Aerodynamic characteristics of a wing-in-ground effect with micro-vortex generators

Micro-vortex generators (MVGs) are simple passive flow control devices mounted on the base surfaces to mitigate the boundary layer flow separation. The effect of the MVGs installed on the aircraft lifting surfaces, i.e., wing, operating close to the ground (ground effect), is not well understood. In this work, the aerodynamic performance of a National Advisory Committee for Aeronautics (NACA) 4412 wing in ground effect equipped with MVGs is numerically investigated. Installed at 10% or 25% chord of the wing, the MVGs are arranged in a row in a counter-rotating pattern. The analysis is carried out at 18 degrees angle of attack, which is close to the stall angle of attack of the wing. Four different cases of h/b = 0.1, 0.5, 1, and free flight (no ground effect) are considered in this analysis. The Reynolds number based on the wing chord is around 3 million. In this work, the detached eddy simulation (DES) method is employed to accurately capture the high energy levels of the vortex formed behind the MVGs, the wing tip vortex, and their contact with the ground. The DES simulations accurately depict the intricate flow dynamics of the NACA 4412 wing, and the use of MVGs enhances its performance while in close proximity to the ground.

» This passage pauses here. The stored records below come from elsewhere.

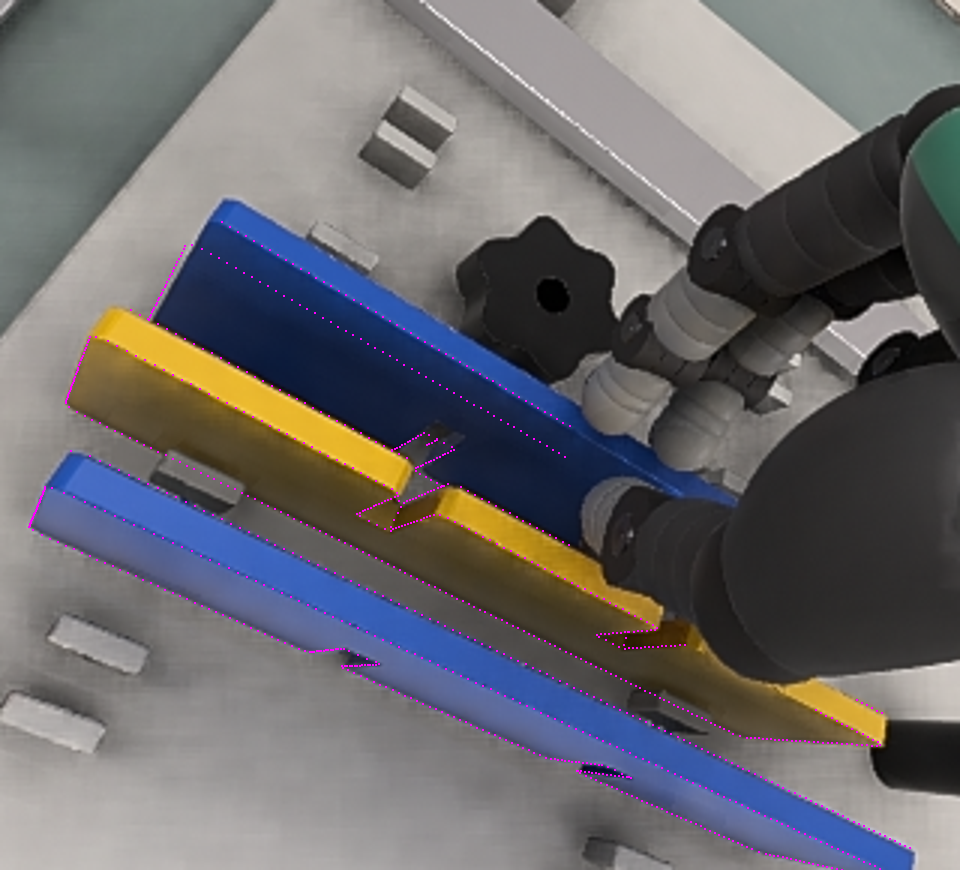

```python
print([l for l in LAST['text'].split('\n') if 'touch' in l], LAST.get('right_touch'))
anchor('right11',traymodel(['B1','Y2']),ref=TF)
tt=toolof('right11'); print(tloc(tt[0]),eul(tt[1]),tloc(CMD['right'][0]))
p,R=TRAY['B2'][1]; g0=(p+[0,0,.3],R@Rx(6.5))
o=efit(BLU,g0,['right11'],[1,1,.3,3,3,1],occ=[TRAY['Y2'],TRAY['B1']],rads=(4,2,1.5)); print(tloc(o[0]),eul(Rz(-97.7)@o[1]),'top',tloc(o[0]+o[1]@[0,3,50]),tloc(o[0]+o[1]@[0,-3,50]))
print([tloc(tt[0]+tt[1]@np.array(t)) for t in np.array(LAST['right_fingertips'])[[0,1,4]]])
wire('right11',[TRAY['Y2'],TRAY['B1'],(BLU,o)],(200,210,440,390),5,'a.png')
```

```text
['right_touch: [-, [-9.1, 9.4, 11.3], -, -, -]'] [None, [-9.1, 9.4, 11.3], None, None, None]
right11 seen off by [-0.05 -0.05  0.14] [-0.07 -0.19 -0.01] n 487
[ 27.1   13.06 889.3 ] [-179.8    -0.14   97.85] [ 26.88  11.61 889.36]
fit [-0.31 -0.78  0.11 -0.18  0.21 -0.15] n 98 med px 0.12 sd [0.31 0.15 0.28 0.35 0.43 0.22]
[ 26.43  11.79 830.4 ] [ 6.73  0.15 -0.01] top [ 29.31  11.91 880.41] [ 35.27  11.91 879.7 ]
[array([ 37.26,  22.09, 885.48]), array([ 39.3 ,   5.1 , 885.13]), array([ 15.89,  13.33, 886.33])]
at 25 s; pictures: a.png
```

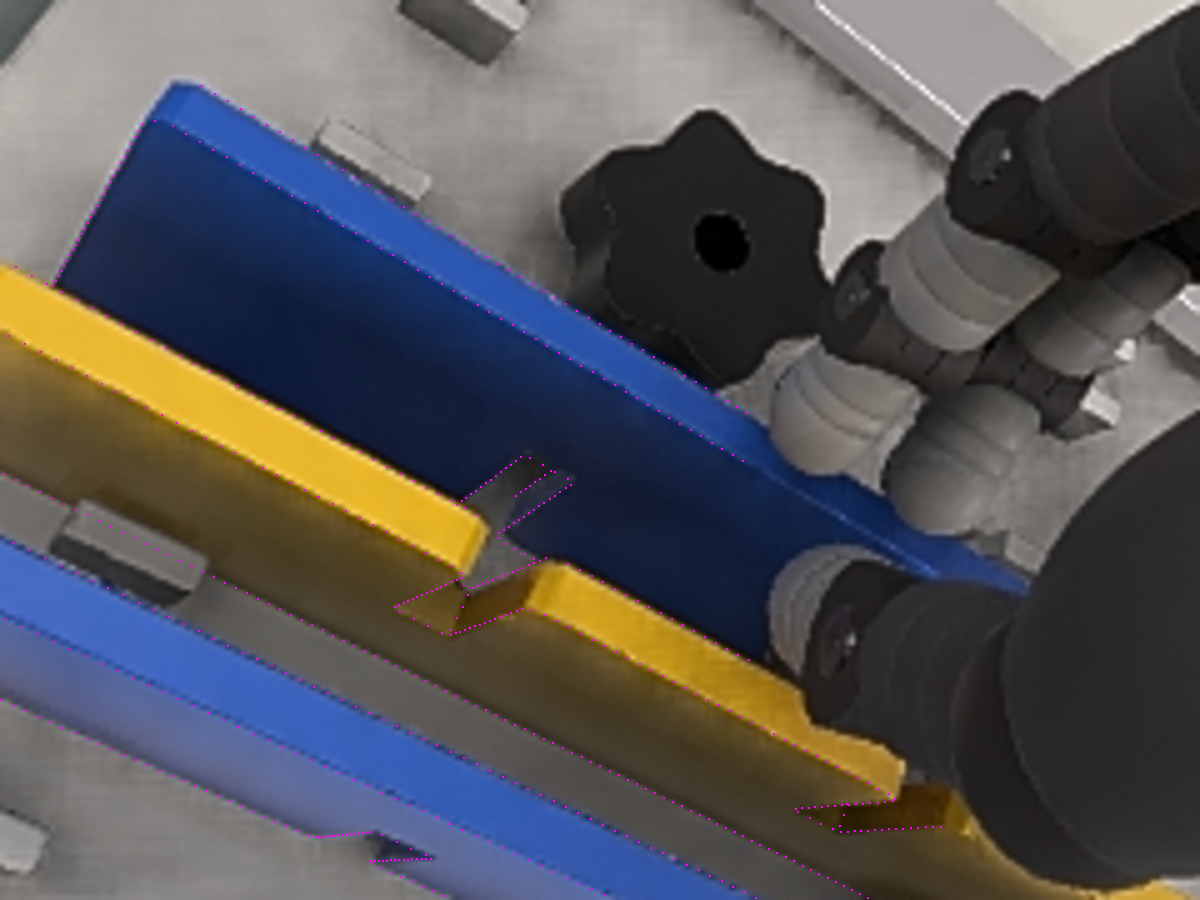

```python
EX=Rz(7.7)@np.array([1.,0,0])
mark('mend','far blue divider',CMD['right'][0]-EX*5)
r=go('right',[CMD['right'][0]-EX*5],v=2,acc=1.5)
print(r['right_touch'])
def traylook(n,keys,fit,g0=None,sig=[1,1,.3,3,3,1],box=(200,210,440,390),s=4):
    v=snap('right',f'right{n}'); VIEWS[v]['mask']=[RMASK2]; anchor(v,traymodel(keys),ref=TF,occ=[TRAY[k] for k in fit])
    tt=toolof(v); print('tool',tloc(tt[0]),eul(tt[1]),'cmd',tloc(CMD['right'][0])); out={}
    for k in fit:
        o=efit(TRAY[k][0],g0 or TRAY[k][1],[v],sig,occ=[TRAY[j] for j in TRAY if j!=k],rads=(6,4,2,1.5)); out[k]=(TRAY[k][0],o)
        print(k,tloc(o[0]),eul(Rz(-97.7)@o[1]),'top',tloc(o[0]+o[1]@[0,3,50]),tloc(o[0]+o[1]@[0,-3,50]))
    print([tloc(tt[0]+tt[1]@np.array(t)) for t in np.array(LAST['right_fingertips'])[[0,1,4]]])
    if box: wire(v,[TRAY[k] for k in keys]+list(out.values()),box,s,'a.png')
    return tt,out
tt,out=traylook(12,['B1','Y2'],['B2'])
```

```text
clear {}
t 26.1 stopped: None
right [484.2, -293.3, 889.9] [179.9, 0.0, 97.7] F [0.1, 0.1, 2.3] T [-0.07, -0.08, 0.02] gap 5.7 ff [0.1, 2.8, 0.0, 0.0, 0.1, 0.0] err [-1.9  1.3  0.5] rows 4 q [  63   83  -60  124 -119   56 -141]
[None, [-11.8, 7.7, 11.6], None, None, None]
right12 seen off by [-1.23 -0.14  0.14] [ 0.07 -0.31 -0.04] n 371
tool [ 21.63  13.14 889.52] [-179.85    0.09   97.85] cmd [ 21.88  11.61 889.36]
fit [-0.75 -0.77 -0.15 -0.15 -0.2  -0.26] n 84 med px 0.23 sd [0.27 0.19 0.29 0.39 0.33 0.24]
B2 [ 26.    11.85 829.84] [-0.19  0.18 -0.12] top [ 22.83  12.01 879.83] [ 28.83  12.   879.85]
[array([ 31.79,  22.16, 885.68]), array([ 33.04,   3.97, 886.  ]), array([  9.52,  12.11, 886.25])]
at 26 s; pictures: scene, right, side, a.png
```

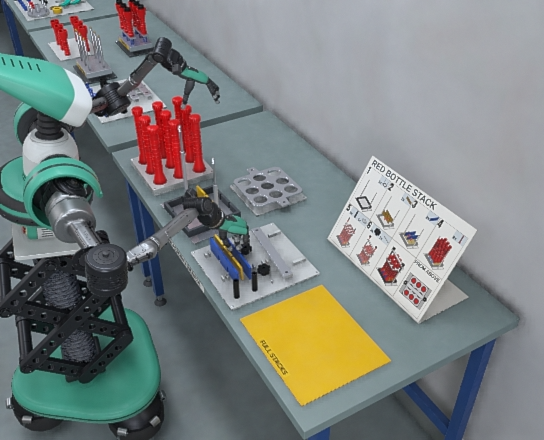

A negative C-p peak at the leading edge of the wing increases as it approaches the ground, according to the analysis. For h/b = 0.1, the lower wing over pressure is much higher than for other cases. The Q-criterion shows flow unsteadiness and wing tip vortex evolution. The flow region's vortical structures increase as the wing descends. The flow has the most coherent vortical forms at 0.1 aspect ratio. The ground effect leads to an increase in lift and a decrease in drag as the wing gets closer to the ground.